To help win regulatory approval of the merger, Kroger and Albertsons plan to form an Albertsons Cos. subsidiary dubbed SpinCo that would be spun off to Albertsons shareholders just before the transaction’s closing and operate as a stand-alone public company. The two grocers said store divestitures are expected, and the retailers would work together to determine which locations would become part of SpinCo. They estimated that SpinCo would comprise 100 to 375 stores and “create a new, agile competitor.”

Together, before store divestitures, a merged Kroger-Albertsons would hold an estimated 19% of the U.S. grocery market, putting it second to a 25% share for leader Walmart (30% including Sam’s Club) and just ahead of third-largest player Costco Wholesale at a 9% share, according to BofA Securities analyst Robert Ohmes. In a research note, he said Southern California, Chicago, the Pacific Northwest, eastern Texas (Dallas and Houston), Denver, Phoenix and greater Washington, D.C., currently present the heaviest market overlap for Kroger and Albertsons in terms of store locations.

“The regulatory review process for the Kroger/Albertsons merger could last more than a year, as the two companies will need to work with each other and the FTC on which stores will be divested into this newly created stand-alone company (“SpinCo.”),” CFRA Research analyst Arun Sundaram said in an email. “Kroger and Albertsons estimate SpinCo will have between 100 and 375 stores (2% to 7.5% of total Kroger/Albertsons store base), but we think this number could be revised higher given Kroger/Albertsons store overlap issues in the Midwest/West Coast and the need for SpinCo to have adequate size and scale to effectively compete with the grocery giants.”

Added scrutiny required?

According to Christine Bartholomew, a State University of New York at Buffalo law professor and antitrust scholar, the ability for a combined Kroger-Albertsons to better compete against grocery market giants like Walmart and Amazon in itself doesn’t justify such a large merger.

“Regulators should not approve the merger simply because two competitors want to compete more effectively with the prevailing dominant big box or online retailer. Nor is inflation enough to justify losing one of the top-three market players,” Bartholomew said in commentary on the proposed Kroger-Albertsons transaction. “If regulators treat these justifications as reason enough to approve the merger, the long-term ramifications are significant. It could drive further consolidation across multiple industries at a period in time already marked by significant market concentration. Long term, this would mean less consumer choice.”

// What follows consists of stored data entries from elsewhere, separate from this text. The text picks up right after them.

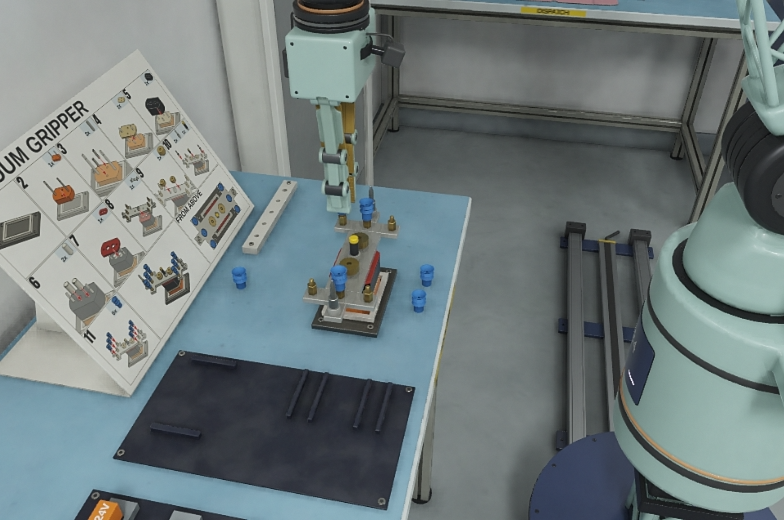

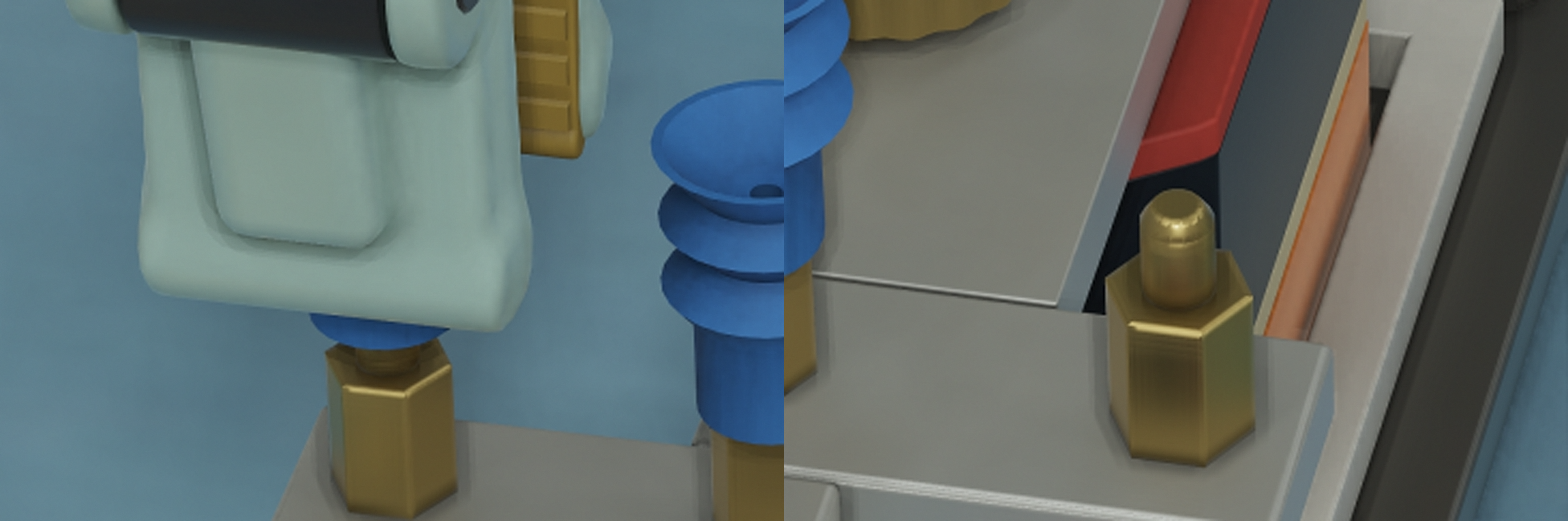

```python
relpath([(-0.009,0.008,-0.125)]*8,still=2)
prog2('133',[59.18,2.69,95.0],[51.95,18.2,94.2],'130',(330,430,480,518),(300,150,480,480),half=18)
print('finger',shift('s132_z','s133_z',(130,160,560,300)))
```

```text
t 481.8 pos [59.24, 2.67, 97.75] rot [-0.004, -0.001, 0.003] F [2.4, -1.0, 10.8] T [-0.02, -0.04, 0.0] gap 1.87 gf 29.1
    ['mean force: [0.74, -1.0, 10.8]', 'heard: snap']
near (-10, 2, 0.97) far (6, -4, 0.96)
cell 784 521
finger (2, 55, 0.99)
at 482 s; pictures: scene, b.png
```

If a merger is approved, the benefits that Kroger-Albertsons expects to achieve from economies of scale and synergies — including lower prices for consumers — would still remain to be seen, Bartholomew noted.

“Most every merger includes promises of lower prices. But merging doesn’t magically reduce costs — and not all cost reductions impact our pocketbooks,” she explained. “While merging may allow the grocery chains to reduce redundant overhead, it’s not clear that those gains will be passed on to consumers. This is a particular concern when the second- and third-largest players in an industry are planning to merge.” 

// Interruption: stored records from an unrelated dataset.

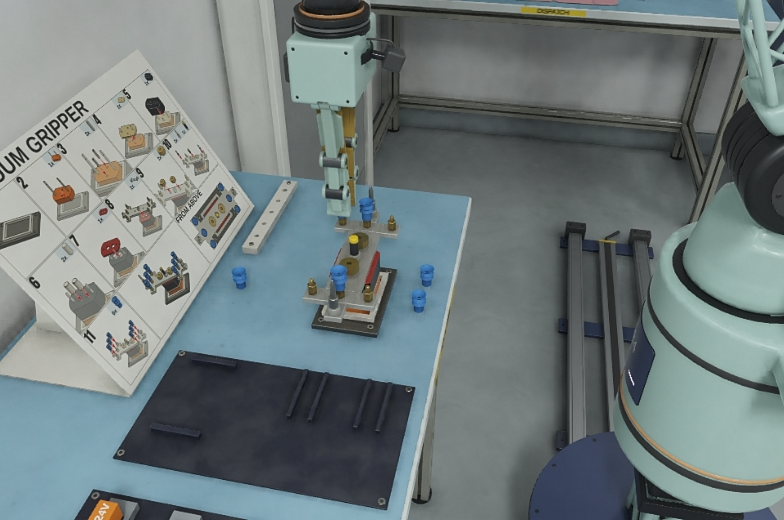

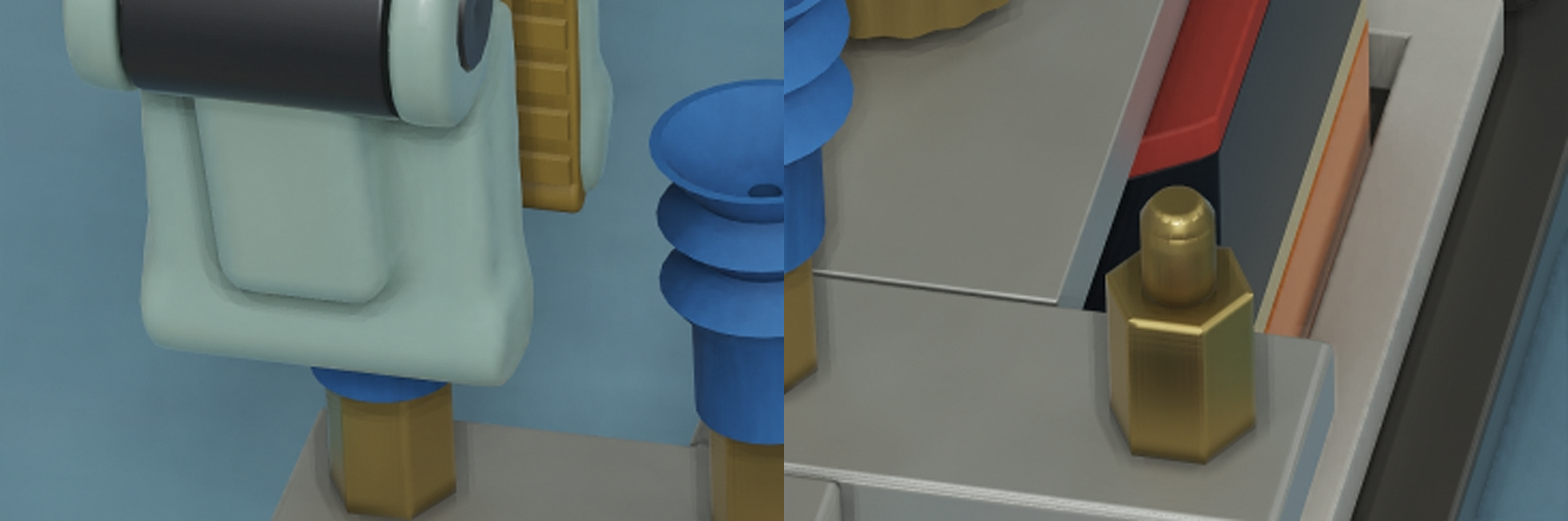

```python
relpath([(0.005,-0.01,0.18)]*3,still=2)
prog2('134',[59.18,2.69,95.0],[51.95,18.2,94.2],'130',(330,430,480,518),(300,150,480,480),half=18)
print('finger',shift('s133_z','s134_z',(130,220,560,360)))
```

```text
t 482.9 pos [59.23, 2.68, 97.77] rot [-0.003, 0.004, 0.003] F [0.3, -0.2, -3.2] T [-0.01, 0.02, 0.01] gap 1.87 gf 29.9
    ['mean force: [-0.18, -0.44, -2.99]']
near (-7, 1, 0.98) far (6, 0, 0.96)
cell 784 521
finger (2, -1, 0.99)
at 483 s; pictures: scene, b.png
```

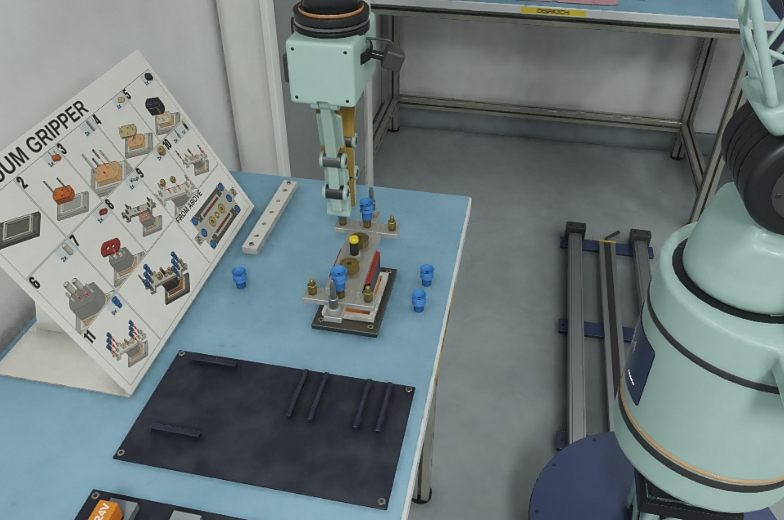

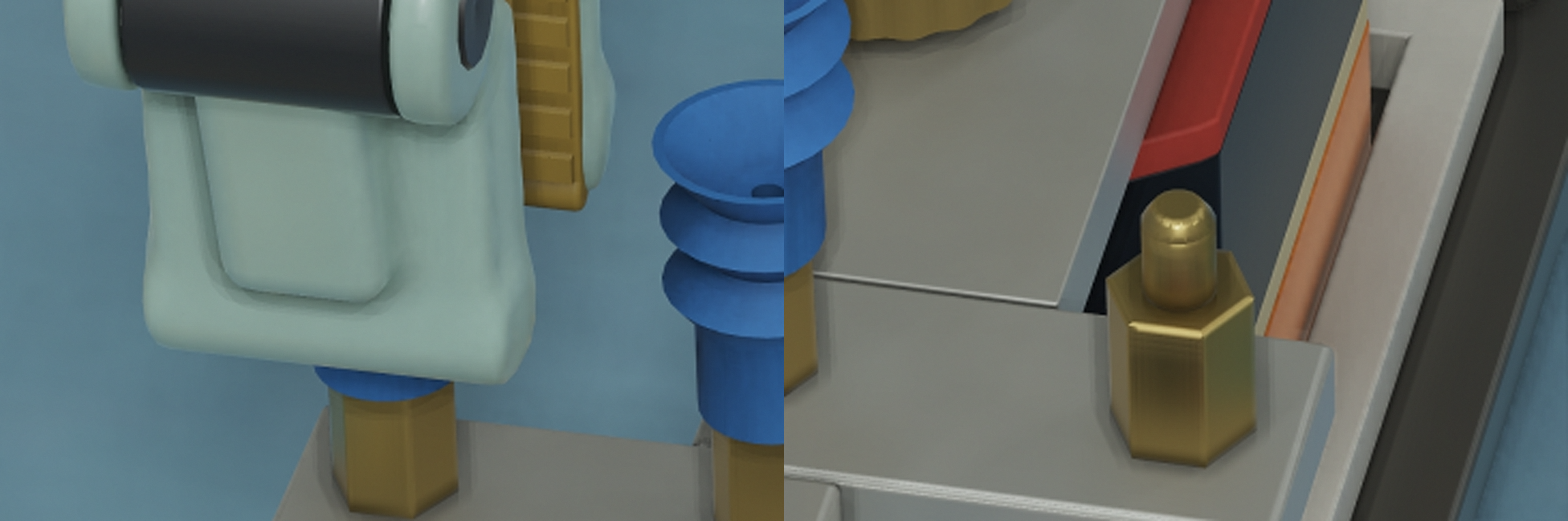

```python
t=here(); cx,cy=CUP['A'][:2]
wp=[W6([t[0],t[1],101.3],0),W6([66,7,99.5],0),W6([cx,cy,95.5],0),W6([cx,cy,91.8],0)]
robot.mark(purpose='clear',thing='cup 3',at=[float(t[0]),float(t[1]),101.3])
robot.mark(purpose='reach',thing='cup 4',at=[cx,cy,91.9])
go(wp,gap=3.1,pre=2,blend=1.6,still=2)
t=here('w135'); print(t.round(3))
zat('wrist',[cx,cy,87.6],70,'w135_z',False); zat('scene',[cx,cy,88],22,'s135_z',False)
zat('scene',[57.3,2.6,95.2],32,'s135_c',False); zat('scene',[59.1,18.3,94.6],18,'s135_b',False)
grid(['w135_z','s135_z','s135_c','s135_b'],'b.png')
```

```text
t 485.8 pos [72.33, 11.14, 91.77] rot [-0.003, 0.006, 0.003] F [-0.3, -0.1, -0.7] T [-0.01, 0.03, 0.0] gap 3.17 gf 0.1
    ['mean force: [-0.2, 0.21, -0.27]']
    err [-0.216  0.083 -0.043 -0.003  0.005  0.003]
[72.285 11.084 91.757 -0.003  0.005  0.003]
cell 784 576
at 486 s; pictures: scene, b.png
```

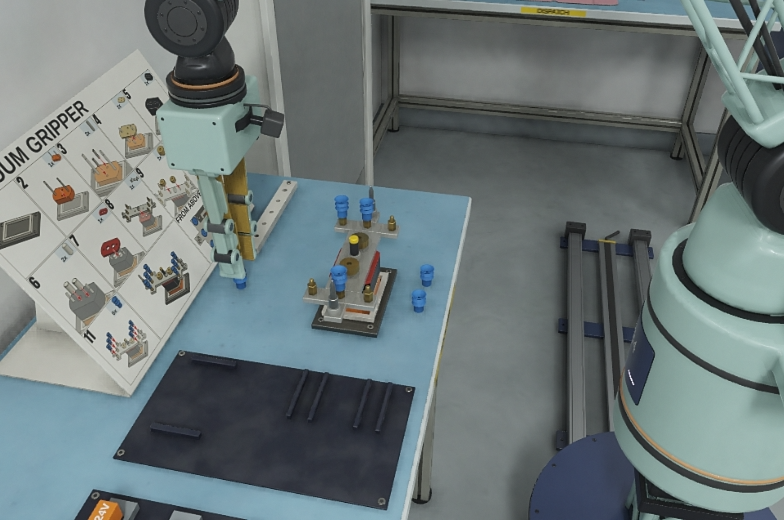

On the regulatory side, the Kroger-Albertsons deal presents a litmus test for the Biden administration, which has espoused a more consumer-protection stance in terms of mergers-and-acquisitions oversight.

“The Federal Trade Commission under the current administration has publicly articulated a more pro-consumer, stronger oversight posture,” Bartholomew stated. “Its position on this merger will be the first real test of whether the FTC plans to align its words and regulatory actions.”